Wednesday, December 12, 2007

Leesburg Essay 7

Update on Alex and the Question of Talcum Powder

Because Alex’s tumor did not appear to be responding to chemotherapy (its growth had been arrested but it hadn’t shrunk), her doctors placed her on a course of an anti-cancer drug called Tarceva. Unfortunately, that approach ended up being ineffective as well, so this month she’s starting on a different chemo regimine. We all continue to pray that this time it will be successful, and look forward to seeing her again over the holidays. I know she appreciates everyone’s support, and ask that you continue to keep her in your thoughts and prayers as she begins this round of treatment.

I do have a nagging question, though, about one of the procedures she underwent (and which Aunt Marilu underwent last year as well): after draining fluid from her lungs, doctors put in some talcum powder to help the lungs adhere to the chest wall to prevent them from refilling with fluid. What doctor or researcher first thought of using talcum powder to dry up fluid in someone’s lung cavity? Can you imagine someone standing over a patient and thinking, “Well, maybe I’ll just pour some of this in here and see what happens”??

Nicole and Dave and Twins

We just found out that George’s cousin Nicole and her husband Dave are expecting twins in the spring. Congratulations and more power to them! Although they didn’t ask us for name suggestions, I will observe that the name “George” hasn’t been bestowed upon anyone in the family for a few years now, so it might be time to dust it off again.

Ten Years—Yikes

For our tenth wedding anniversary, George and I stayed a night at a lovely inn in northern Maryland not that far from Gettysburg called Antrim 1844 (we gleefully dropped the kids at Felicie and Greg’s; they gleefully returned them the following day). We first took a Gettysburg bus tour, which brought back vivid childhood memories of standing on various battlefields (mostly empty) while my father puffed on a cigar and presumably imagined the battle unfolding around him. My mother and I, in contrast, stood around uncertainly wondering when it would be time for lunch.
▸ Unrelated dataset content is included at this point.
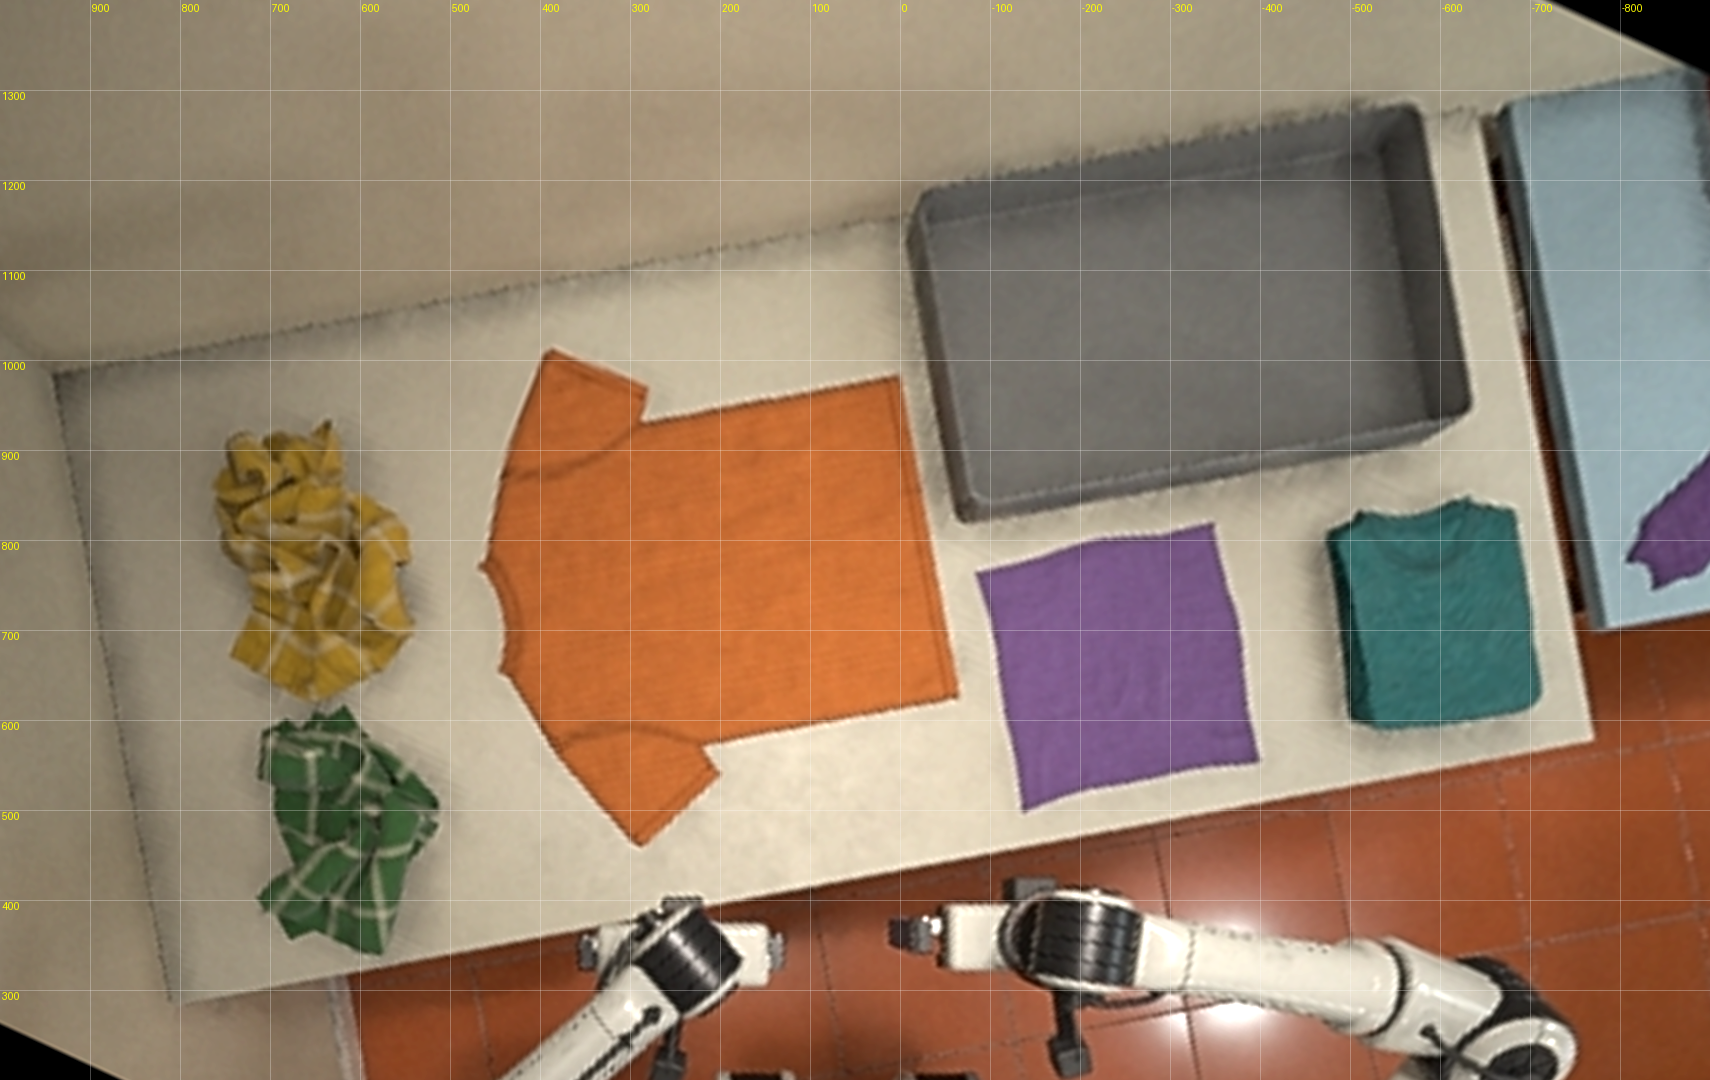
Despite these memories, I bravely scheduled a two-hour bus tour of Gettysburg battlefield highlights, including Little Round Top (quite a view), the field where Pickett had his last charge (the land here was not as flat as it first appeared), and the spot where General Reynolds realized he had gotten out in front of his men and was shot in the neck. Now, I admit that my knowledge of history is spotty at best, but—even though I knew this was this biggest battle in North American history—I had no idea how big and sprawling the battlefield was. I sort of imagined it as a big field with a hill off to one side.

Our tour czar had an amazingly detailed knowledge of his subject. (He kept making references to “original sources.” I believe that the last time I went back and consulted an “original source” was in my utterly useless 10th grade AP history class.) He had a definite bias against a general named Sickles, whom he described as an FOA (Friend Of Abe’s) who disobeyed his orders and nearly lost the battle for the Union.

After the tour George and I took a walk through the quaint town of Gettysburg. At one point a gentleman in full Civil War-era battle dress passed by, tipped his hat to me, and gave me a pleasant “ma’am.” This struck us friendly and dangerously delusional at the same time.

The food at the inn was really, really good and the room was nice (although the broader neighborhood detracted somewhat from the “country” feeling). There was an element of the absurd, though: our inn experience included a procession of young male guides/porters that stood at all the doors, escorted guests from their rooms to the meals, and helped with luggage. Oddly enough, they all seemed disgruntled and hunched over, as if they’d been drafted into service.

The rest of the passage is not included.